System.arrayCopy(a, 0, b, 0);

for(int i=0;i<1001;i++)
{
ctr=0;
num=a;
for(int j=0;j<1001;j++)
{
if(b[j]==num &&b[j]!=0)
{
ctr++;
b[j]=0;
}
if(ctr==2)
{
System.out.println("the no. is"+num);
break;}
}

This uses O(n) auxiliary memory, and O(n³) time. Not really the optimal
solution we've been searching for.

H.

Indeed. I suspect a pure arithmetic trick is pretty near optimal,
passing through the entire array once, and needing one collecting
variable for the result. O(n) and minimal auxiliary.

Compute the difference between the sum of the values and the sum of the
indices.

This depends heavily on the specifics of a[] containing all the numbers
except 0 and exactly one twice. The cycle-chasing solution discussed in
this thread is more fun though, and more apt to generalize usefully.

Hope the OP already turned in his homework. Just in case, I opted to
describe the computation instead of posting code, so he at least has to
translate.

 

[Jussi Piitulainen]

Compute the difference between the sum of the values and the sum of
the indices.

This depends heavily on the specifics of a[] containing all the
numbers except 0 and exactly one twice.

The content of the array does not matter as long as we know the sum
without the additional number, and can add the numbers without blowing
any limits. The additional number need not be a duplicate, either; any
old number will do.

The cycle-chasing solution
discussed in this thread is more fun though, and more apt to
generalize usefully.

At least some of the solutions discussed will overwrite the array.
This was not in the specification of the problem.

 

[Chris Uppal]

Out of curiosity, I ran a few million random simulation with
Hendrik's code and, for an array of 1000 elements, and it
took on average 667 reads in the array.

(Very quick follow-up)

FWIW, it seems to take approx 2/3 * N array reads whatever the size of the
array.

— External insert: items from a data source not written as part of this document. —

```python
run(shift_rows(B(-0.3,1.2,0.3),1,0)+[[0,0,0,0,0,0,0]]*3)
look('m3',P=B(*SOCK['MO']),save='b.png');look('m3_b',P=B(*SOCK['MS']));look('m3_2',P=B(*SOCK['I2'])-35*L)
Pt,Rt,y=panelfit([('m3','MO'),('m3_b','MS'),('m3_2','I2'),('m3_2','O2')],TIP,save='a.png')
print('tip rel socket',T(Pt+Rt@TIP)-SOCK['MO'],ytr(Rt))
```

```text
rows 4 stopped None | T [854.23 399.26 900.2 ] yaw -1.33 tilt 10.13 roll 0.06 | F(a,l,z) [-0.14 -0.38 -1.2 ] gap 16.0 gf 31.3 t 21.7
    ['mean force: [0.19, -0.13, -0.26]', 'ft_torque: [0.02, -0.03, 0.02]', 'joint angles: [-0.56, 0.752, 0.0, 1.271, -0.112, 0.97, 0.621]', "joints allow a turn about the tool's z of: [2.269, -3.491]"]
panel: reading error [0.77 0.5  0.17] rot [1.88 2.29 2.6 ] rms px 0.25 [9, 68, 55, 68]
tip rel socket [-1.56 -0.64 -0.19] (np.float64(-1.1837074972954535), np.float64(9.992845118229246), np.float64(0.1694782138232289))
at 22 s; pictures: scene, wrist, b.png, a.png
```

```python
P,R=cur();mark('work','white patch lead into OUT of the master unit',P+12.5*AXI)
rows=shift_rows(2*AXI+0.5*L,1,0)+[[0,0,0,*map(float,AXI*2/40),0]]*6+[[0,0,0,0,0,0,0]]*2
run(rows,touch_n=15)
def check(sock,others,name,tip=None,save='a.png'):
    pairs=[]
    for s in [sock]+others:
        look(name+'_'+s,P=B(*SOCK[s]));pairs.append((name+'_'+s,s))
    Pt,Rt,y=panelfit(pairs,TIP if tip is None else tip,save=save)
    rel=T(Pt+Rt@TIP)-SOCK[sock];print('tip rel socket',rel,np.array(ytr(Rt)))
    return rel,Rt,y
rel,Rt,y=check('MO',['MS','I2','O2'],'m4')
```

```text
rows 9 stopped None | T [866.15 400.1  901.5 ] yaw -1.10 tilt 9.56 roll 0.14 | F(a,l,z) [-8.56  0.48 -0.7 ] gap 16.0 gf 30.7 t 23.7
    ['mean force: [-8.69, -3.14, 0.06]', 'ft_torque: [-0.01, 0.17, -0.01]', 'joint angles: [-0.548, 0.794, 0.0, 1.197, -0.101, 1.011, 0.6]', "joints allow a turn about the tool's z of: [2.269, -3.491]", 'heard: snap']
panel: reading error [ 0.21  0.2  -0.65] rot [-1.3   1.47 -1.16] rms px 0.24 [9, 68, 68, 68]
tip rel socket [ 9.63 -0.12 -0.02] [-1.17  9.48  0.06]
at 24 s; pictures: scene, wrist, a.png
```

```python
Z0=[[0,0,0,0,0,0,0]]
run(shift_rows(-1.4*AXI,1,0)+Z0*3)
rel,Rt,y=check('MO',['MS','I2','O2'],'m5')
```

I have no idea why.

-- chris

 

[Niels Dybdahl]

(Very quick follow-up)

FWIW, it seems to take approx 2/3 * N array reads whatever the size of the
array. I have no idea why.

The two identical numbers are placed at random places in the sequence. You
will not find them until you have iterated through to both places, so if the
places are i and j, then you have to read max(i, j) times from the array.
When i and j are random within a range then the average value of max(i,j)
apparently is 2/3 of the range.

Niels Dybdahl

 

[Hendrik Maryns]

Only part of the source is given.